The recent bounce-back in the stock market has provided a brief respite from the whirlwind of volatility that engulfed investors. As the looming Fed rates decision casts a shadow of uncertainty, the potential for heightened volatility is on the horizon.
This momentary calm may unveil a hidden gem for astute investors – stocks exhibiting a low implied volatility percentile.
Decoding Implied Volatility Percentile
Implied volatility metrics are currently painting a picture of tantalizing opportunities. Take Pfizer (PFE), for instance, with its implied volatility at 21%, a mere whisper away from its twelve-month low of 18% amidst a roaring high of 34%.
An essential gauge for option traders, the IV Percentile measures how a stock’s current implied volatility stacks up against its historical range. This comparison offers a benchmark to assess the stock’s volatility dynamics.
Visualizing this metric as a percentage ranging from 0-100%, a score of zero signifies rock-bottom implied volatility, whereas a perfect 100% heralds peak volatility levels for the stock.
To pinpoint stocks with alluringly low implied volatility percentiles, we turn our eyes to the Stock Screener, a powerful tool that acts as a magnifying glass in the vast market landscape.
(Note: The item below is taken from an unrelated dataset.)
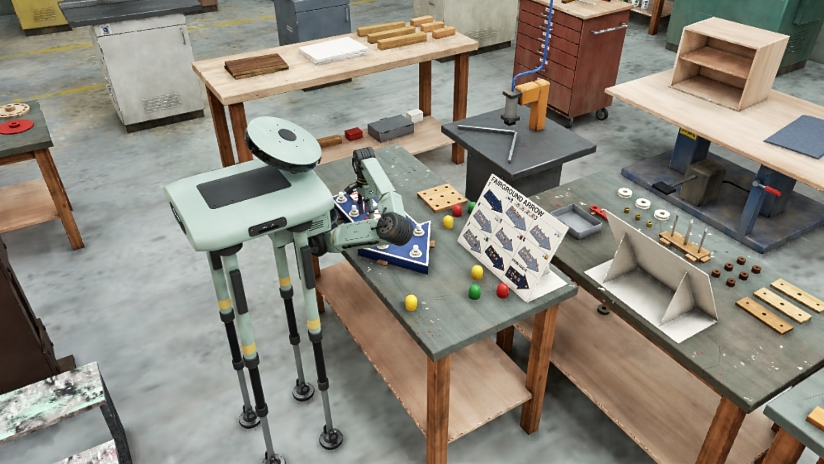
Unveiling the Low Volatility Gems
Filtering stocks with stringent criteria such as high Total Options Volume (> 2,000), significant Market Cap (> 40 billion), and an IV Percentile of less than 25%, we unearth a treasure trove of low volatility stocks, including:
- Alibaba (BABA)
- Enterprise Products Partners (EPD)
- JD.com (JD)
- American Tower Corp (AMT)
- Fortinet (FTNT)
- Fidelity National Information Services (FIS)
- Intercontinental Exchange (ICE)
- Southern Company (SO)
- DoorDash (DASH)
- Pfizer (PFE)
For the complete list, refer to the visual representation below:
Mastering the Art of IV Percentile
When the implied volatility percentile hits the floor, it’s time to navigate towards long volatility trades such as debit spreads, long straddles, and long strangles.
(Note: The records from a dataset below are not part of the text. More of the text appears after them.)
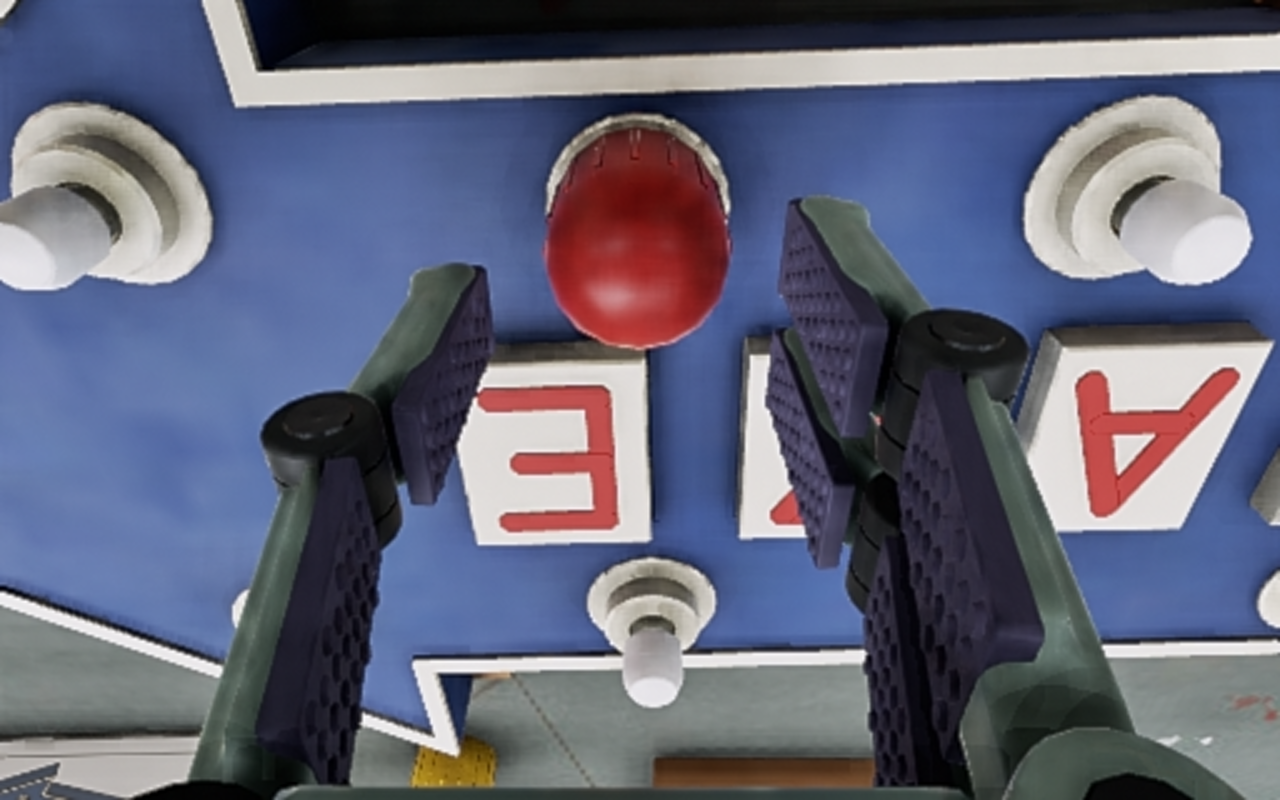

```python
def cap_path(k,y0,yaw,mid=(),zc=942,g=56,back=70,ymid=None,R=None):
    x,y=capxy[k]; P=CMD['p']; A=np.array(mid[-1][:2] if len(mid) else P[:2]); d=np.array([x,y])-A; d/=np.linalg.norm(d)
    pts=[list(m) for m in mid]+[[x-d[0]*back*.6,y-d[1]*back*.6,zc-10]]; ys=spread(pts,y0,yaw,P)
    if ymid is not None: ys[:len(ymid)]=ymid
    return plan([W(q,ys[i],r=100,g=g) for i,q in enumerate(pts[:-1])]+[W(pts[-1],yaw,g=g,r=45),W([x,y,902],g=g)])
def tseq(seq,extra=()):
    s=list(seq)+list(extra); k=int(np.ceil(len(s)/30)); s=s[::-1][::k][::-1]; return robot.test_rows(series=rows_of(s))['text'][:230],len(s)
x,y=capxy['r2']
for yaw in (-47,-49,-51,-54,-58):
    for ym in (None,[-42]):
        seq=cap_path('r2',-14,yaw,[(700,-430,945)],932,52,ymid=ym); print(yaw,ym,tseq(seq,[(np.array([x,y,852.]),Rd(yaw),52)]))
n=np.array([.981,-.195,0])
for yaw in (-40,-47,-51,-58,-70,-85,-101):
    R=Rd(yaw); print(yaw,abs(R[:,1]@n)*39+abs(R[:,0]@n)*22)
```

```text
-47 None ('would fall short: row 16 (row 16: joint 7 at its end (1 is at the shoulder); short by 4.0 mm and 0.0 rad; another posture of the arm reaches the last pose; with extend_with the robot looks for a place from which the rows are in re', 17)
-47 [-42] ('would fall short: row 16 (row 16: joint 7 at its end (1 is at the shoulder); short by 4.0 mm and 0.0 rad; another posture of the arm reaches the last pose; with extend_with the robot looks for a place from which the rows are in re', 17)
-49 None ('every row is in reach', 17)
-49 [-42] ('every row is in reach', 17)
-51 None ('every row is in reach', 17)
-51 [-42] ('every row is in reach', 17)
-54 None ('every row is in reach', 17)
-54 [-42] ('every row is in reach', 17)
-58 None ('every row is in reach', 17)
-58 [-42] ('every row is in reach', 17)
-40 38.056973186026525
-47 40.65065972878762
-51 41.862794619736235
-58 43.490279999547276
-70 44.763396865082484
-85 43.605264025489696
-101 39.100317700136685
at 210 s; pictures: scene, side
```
An insightful strategy involves comparing a stock’s IV Percentile against the broader market landscape. If pervasive low IV Percentile prevails across all stocks, the competitive edge diminishes. However, amidst a market-wide surge in implied volatility, the time is ripe to seize undervalued volatility among the listed gems.
Furthermore, charting the upcoming earnings dates becomes crucial, as stocks often embark on dramatic trajectories post-earnings announcements.
Remember, while the allure of options beckons, tread cautiously as the seas can turn tumultuous. Consult your financial advisor, conduct thorough due diligence, and remember to harness prudence in your investment decisions.